Fonteles diz que o texto da PEC permitiria que qualquer decisão do Supremo fosse revista pelo Congresso, desde que os parlamentares entendessem que o tribunal extrapolou suas atribuições e atuou como legislador.
"A ideia é barrar atos que sejam legislativos. Se alterarem uma emenda constitucional por decisão deles, por exemplo, podemos anular. Essas matérias que têm passado pelo Supremo, como alteração de regras para fidelidade partidária, pesquisas com células embrionárias,aborto de anencéfalos, lei dos royalites, a meu ver nada disso teria valor", afirmou o deputado.
No entanto, o relator da PEC 3 na CCJ, deputado Nelson Marchezan Junior (PSDB-RS), diz que sentenças ou decisões do Judiciário não seriam alvo da PEC. A proposta, segundo ele, vale apenas para atos internos dos tribunais.

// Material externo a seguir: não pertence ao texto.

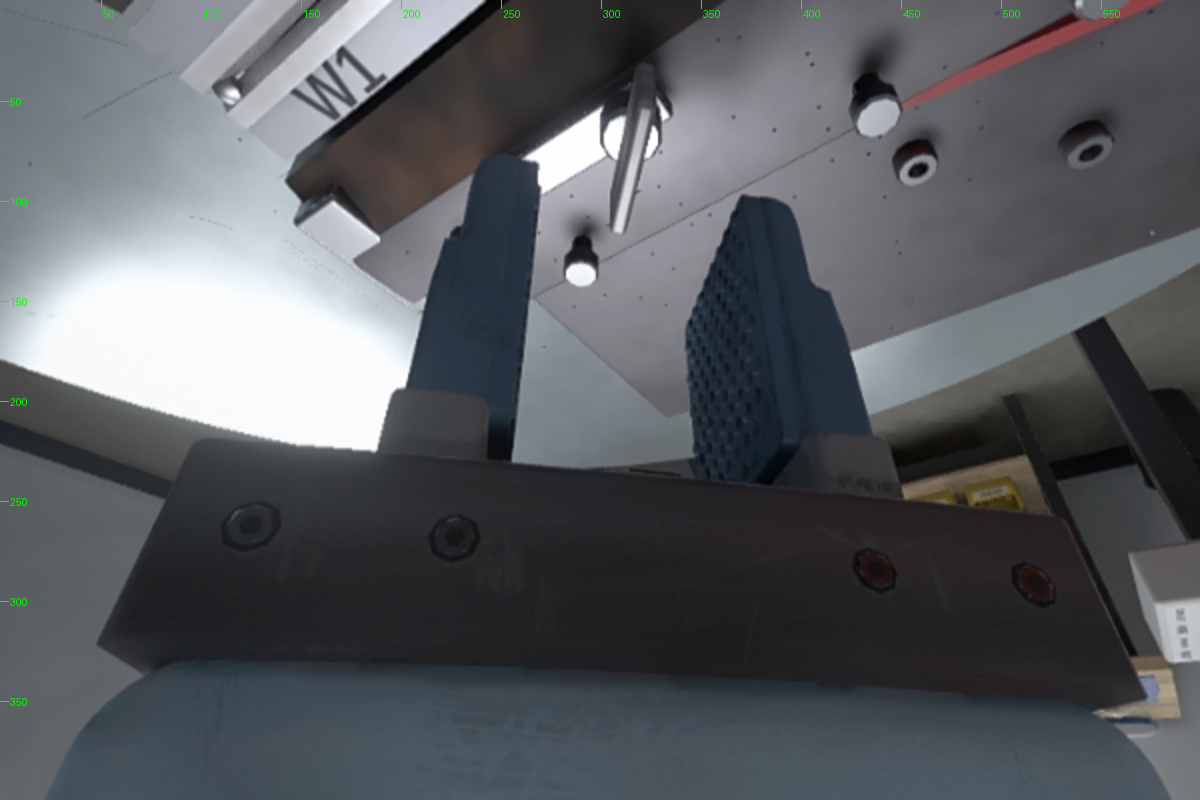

?Se, porventura, esta PEC submetesse uma decisão de natureza estritamente jurisdicional, a exemplo de sentenças, acórdãos ou decisões judiciais, ao crivo e controle do Poder Legislativo, estar-se-ia diante de clara violação ao princípio constitucional da separação dos poderes. Todavia, não é disso que trata a PEC nº 3/2011, a qual versa, exclusivamente, sobre os atos normativos?, diz o parlamentar em seu relatório.
Para o professor de direito Fernando Leal, do Centro de Justiça e Sociedade da Fundação Getúlio Vargas, no Rio, os atos normativos do Judiciário dizem respeito à "estruturação dos tribunais", como os regimentos internos, ou a "regulamentações" que cabem ao Judiciário, como é o caso das regras que o Tribunal Superior Eleitoral (TSE) define para as eleições.
"Forçar a aplicação de atos normativos para decisões relacioandas a atos-fim do Supremo [como decisões ou sentenças], vai gerar uma discussão sobre separação dos poderes. A atividade-fim está fora, pelo próprio texto da PEC. Seria difícil forçar essa interpretação", afirmou o professor.
Para o professor Mamede Said, da Faculdade de Direito da Universidade de Brasília (UnB), o texto da PEC 3 não se aplica ao Poder Judiciário. Segundo ele, não há como o Judiciário "exorbitar" do poder de regulamentação porque, por natureza, não tem essa atribuição.
De acordo com o professor, os atos normativos são atos de caráter administrativo, internos ao órgão e não dizem respeito à atividade-fim do Judiciário, como emitir decisões, sentenças e acórdãos.
Feliciano
Depois da aprovação da PEC na CCJ em 2011, o deputado Marco Feliciano (PSC-SP) foi ao plenário e disse que PEC representa alternativa para "exorbitâncias" feitas pelo STF. Na mesma semana de abril de 2012, o Supremo havia aprovado a liberação de aborto em caso de fetos anencéfalos.
"A PEC representa uma luz no fim do túnel para todas as exorbitâncias que vêm sendo feitas em nome do Supremo Tribunal Federal, tirando deste Parlamento o direito de representar e votar as coisas relacionadas ao povo brasileiro.Quero agradecer a todos os membros da CCJ, que por unanimidade a aprovaram, e parabenizar mais uma vez o nobre Deputado Nazareno Fonteles e o Relator, que fez um trabalho brilhante", disse Feliciano em discurso.
Outra PEC
O deputado Fonteles tem ainda outra PEC, a 143/2012, que determina mandatos de sete anos para os ministros do Supremo Tribunal Federal sem a possibilidade de recondução. Atualmente, o ministro só deixa a corte quando completa 70 anos e é aposentado compulsoriamente.
O texto dessa PEC também pede que a escolha dos ministros da Corte seja feita "de forma alternada, pelo Presidente da República e pelo Congresso Nacional".
Atualmente, a Constituição prevê que os ministros sejam "nomeados pelo Presidente da República, depois de aprovada a escolha pela maioria absoluta do Senado Federal". A PEC está apensada a outras três e ainda aguarda parecer na CCJ.